BANJARNEGARA, KRJOGJA.com – Ritual pemotongan rambut gimbal menjadi sajian penutup Festival Budaya Dieng atau Dieng Culture Festival (DCF) 2020 di kompleks Rumah Budaya Dieng, Kamis (17/09/2020). Tak seperti tahun-tahun sebelumnya, dengan jumlah peserta cukup banyak, pada DCF kali ini anak rambut gimbal yang mengikuti ritual hanya 3 anak. Even tersebut digelar secara virtual.

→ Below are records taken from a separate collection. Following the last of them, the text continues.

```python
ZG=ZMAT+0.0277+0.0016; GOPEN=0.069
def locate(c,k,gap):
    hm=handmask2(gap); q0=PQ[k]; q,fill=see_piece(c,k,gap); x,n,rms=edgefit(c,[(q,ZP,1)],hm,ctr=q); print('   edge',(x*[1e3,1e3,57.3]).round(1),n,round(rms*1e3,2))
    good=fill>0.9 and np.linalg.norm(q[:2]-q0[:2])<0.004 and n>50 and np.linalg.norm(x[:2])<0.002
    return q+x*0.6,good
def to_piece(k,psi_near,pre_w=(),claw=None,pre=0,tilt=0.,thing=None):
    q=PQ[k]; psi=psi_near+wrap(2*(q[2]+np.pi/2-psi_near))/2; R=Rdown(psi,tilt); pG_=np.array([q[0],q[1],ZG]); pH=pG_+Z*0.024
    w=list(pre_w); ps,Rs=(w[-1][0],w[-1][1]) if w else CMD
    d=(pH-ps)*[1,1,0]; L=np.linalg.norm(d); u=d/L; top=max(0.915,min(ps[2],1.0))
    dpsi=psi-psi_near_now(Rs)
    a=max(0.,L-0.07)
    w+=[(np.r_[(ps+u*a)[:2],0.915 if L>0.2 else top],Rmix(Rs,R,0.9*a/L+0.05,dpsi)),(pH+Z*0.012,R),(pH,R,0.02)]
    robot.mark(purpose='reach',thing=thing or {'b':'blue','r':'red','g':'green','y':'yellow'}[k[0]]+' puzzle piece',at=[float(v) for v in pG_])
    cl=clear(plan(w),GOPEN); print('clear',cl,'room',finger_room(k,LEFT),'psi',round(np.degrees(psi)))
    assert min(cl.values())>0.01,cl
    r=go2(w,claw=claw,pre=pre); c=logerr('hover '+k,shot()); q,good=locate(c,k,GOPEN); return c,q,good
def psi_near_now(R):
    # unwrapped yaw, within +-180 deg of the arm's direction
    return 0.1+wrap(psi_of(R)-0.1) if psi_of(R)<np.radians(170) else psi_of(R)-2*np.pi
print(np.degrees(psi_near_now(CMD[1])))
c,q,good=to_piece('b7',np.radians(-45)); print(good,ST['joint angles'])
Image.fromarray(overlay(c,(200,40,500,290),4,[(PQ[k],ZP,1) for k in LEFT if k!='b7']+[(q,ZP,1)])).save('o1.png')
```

Meski demikian, ritual tetap sakral dan berjalan khidmat dengan penerapan protokol kesehatan di area kegiatan berlangsung. Wakil bupati Banjarnegara Syamsudin ikut memotong rambut gimbal salah satu anak.

Sesepuh Adat Dieng, Mbah Sumanto, mengatakan, adanya pandemi Covid-19 prosesi pemotongan rambut gimbal dilakukan secara sederhana. “Meski demikian, tetap tidak mengurangi makna,” katanya.

Ia menambahkan, warga pegunugan Dieng sepakat ritual pemotongan rambut gimbal tetap digelar sekalipun di tengah pandemi Covid-9. Sebab, ritual tersebut merupakan tradisi peninggalan para leluhur dan harus dilestarikan.

Ketiga anak yang menjalani ritual pemotongan rambut gimbal yaitu Atika Nur Laila (7) anak dari keluarga Suprapto warga Dusun Nguwok Desa Bowongso Kalikajar Wonosobo. Bocah tadi minta dibelikan buntil dan bakso.